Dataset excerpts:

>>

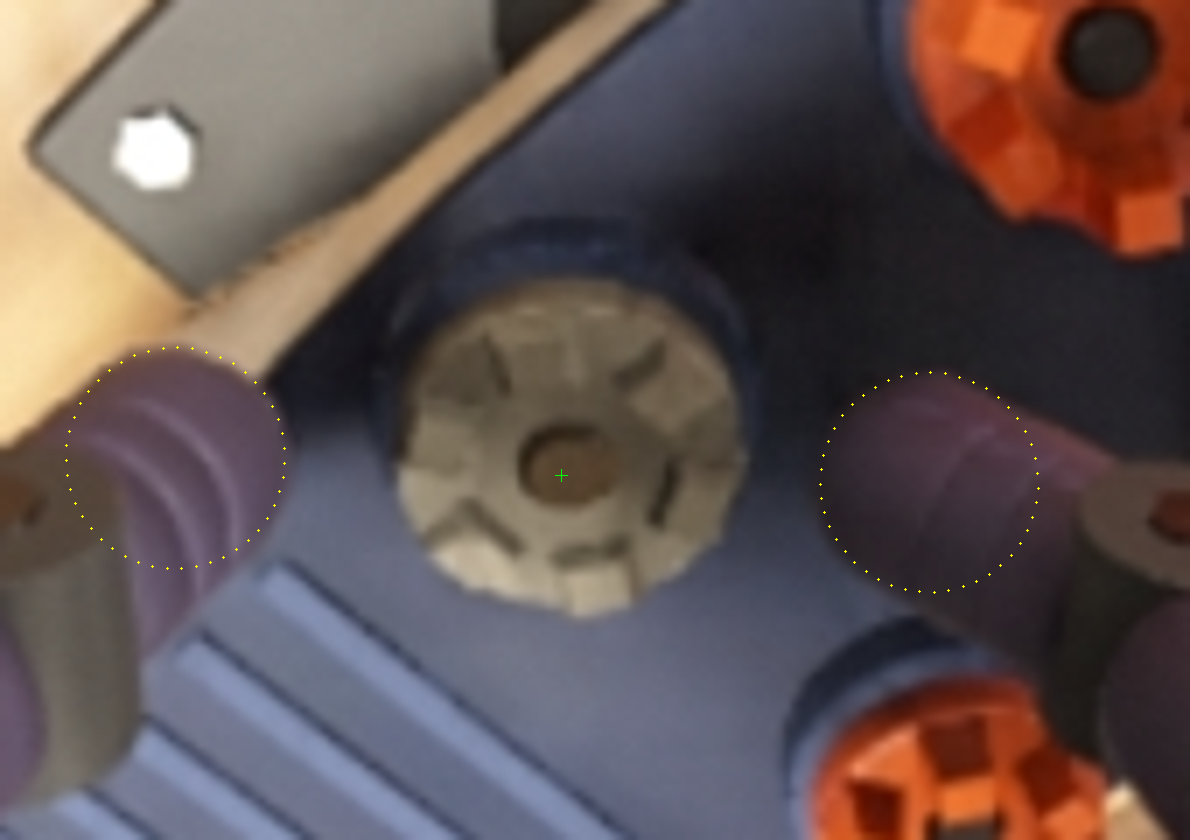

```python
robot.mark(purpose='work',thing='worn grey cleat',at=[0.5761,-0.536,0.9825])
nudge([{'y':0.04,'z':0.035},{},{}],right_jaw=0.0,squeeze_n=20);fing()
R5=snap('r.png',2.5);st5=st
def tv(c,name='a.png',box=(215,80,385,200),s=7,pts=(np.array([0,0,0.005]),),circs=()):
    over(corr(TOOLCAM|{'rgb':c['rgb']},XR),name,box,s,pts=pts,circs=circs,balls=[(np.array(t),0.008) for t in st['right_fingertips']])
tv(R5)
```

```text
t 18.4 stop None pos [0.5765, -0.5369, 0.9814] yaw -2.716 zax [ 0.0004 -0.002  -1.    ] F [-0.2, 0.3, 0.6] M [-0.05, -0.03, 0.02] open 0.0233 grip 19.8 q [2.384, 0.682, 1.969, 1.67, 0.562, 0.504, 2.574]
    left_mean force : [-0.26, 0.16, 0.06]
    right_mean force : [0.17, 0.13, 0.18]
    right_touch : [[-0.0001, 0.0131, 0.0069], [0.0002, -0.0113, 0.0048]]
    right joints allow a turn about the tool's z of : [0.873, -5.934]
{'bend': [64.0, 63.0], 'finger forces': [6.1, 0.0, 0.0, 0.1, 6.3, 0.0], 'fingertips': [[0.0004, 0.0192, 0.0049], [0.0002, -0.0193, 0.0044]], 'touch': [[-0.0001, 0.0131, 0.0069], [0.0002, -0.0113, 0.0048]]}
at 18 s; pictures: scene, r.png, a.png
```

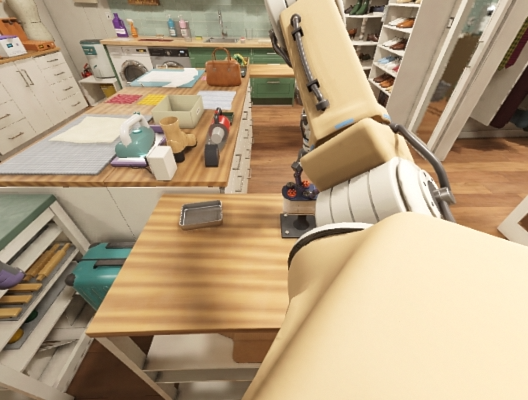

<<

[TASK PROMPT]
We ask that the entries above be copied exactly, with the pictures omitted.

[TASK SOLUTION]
```python
robot.mark(purpose='work',thing='worn grey cleat',at=[0.5761,-0.536,0.9825])
nudge([{'y':0.04,'z':0.035},{},{}],right_jaw=0.0,squeeze_n=20);fing()
R5=snap('r.png',2.5);st5=st
def tv(c,name='a.png',box=(215,80,385,200),s=7,pts=(np.array([0,0,0.005]),),circs=()):
    over(corr(TOOLCAM|{'rgb':c['rgb']},XR),name,box,s,pts=pts,circs=circs,balls=[(np.array(t),0.008) for t in st['right_fingertips']])
tv(R5)
```

```text
t 18.4 stop None pos [0.5765, -0.5369, 0.9814] yaw -2.716 zax [ 0.0004 -0.002  -1.    ] F [-0.2, 0.3, 0.6] M [-0.05, -0.03, 0.02] open 0.0233 grip 19.8 q [2.384, 0.682, 1.969, 1.67, 0.562, 0.504, 2.574]
    left_mean force : [-0.26, 0.16, 0.06]
    right_mean force : [0.17, 0.13, 0.18]
    right_touch : [[-0.0001, 0.0131, 0.0069], [0.0002, -0.0113, 0.0048]]
    right joints allow a turn about the tool's z of : [0.873, -5.934]
{'bend': [64.0, 63.0], 'finger forces': [6.1, 0.0, 0.0, 0.1, 6.3, 0.0], 'fingertips': [[0.0004, 0.0192, 0.0049], [0.0002, -0.0193, 0.0044]], 'touch': [[-0.0001, 0.0131, 0.0069], [0.0002, -0.0113, 0.0048]]}
at 18 s; pictures: scene, r.png, a.png
```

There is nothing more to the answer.